Capítulo 94: A Revelação da Pedra Sombria

Fonte da Diversão O camelo não carrega pessoas. 2892 palavras 2026-02-07 12:49:07

— Não aceito recusas! E quem disse que não houve mérito? Sua contribuição foi enorme, e agora que você entrou para a Sociedade dos Melómanos, minha sociedade será ainda mais poderosa!

A-le estava um pouco sem palavras, mas como precisava de pedras espirituais, quanto mais, melhor, como diz o ditado.

Ele abriu novamente a caixa de madeira, e nela havia uma cítara antiga feita de madeira de nogueira negra, totalmente envernizada num tom tão escuro quanto tinta; até as duas cordas eram negras, exceto por uma marca: uma flor de ameixeira prateada. No estojo, havia ainda algumas partituras comuns em papel, exatamente aquelas das canções que ouvira, além da partitura da Canção da Partida.

— Este instrumento se chama Ameixeira Noturna, e é perfeito para você agora.
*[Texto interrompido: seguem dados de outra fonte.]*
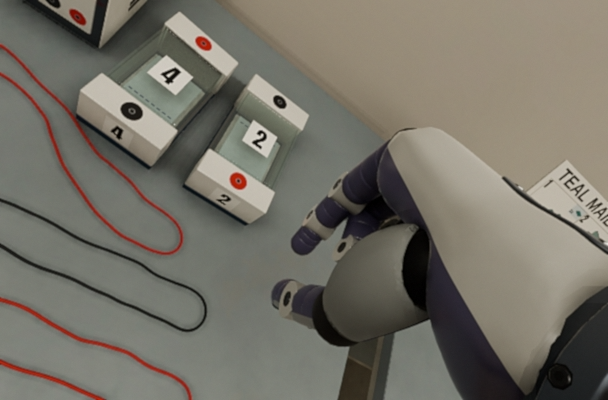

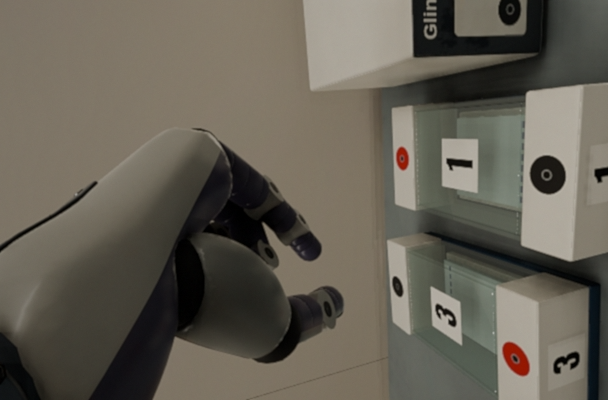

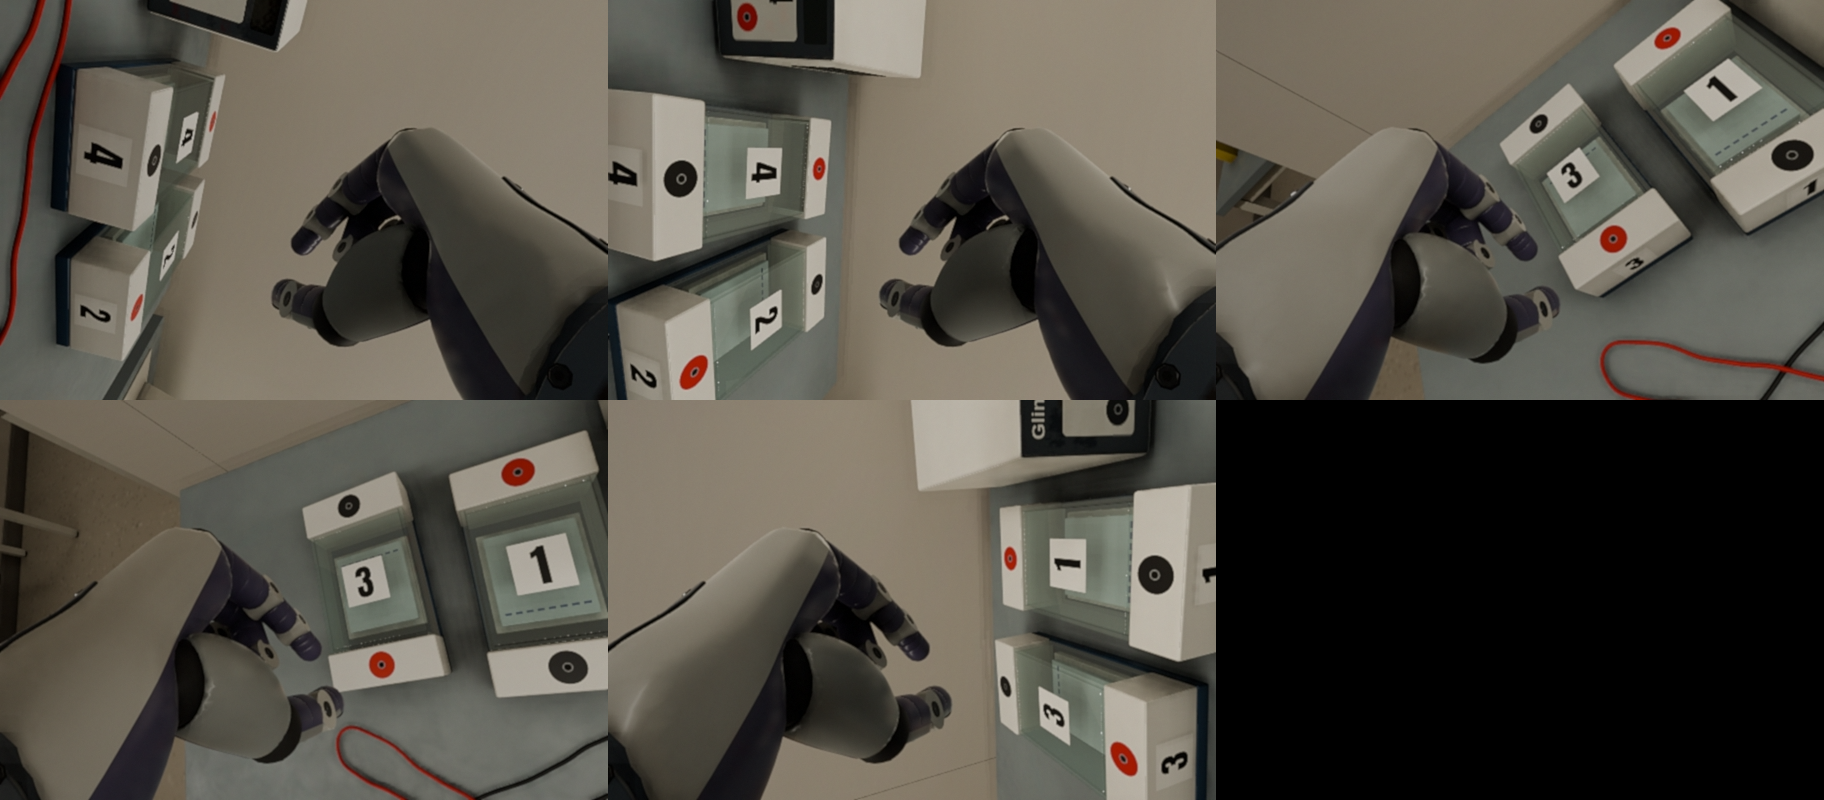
Quanto à partitura da Canção da Partida, você ainda não pode decifrar, mas as partituras em papel estão aí dentro, pode começar a aprender a tocar!

— Você já consegue executar as canções do Sol e da Lua, então deve ter compreendido seus mistérios. Recomendo que pratique em lugares abertos; dentro da sala de cultivo não há espaço suficiente, a menos que toque sem usar energia espiritual.

Huang Yourong sorria de modo afável, visivelmente animada, e por isso se mostrava tão falante.

A cítara era exatamente o que A-le precisava, então ele não recusou e, sem resistir, passou a mão sobre o instrumento.

Ao toque, a Ameixeira Noturna era gelada ao ponto de refrescar até a mente de A-le.

Constrangido por aceitar tantos presentes, ele quis retribuir de alguma forma.

— Irmã mais velha, veja se gosta disto! — disse ele, virando o pulso e exibindo um par de garras de serpente-dragão.

Quando Huang Yourong percebeu que eram garras de besta demoníaca, de brilho dourado mas não feitas de ouro, logo percebeu que não eram artefatos comuns, mas respondeu:

— Para que eu, uma instrutora, preciso disso? Guarde.

— Então, irmã, prepararei depois alguns sachês perfumados para você. Não pode recusar.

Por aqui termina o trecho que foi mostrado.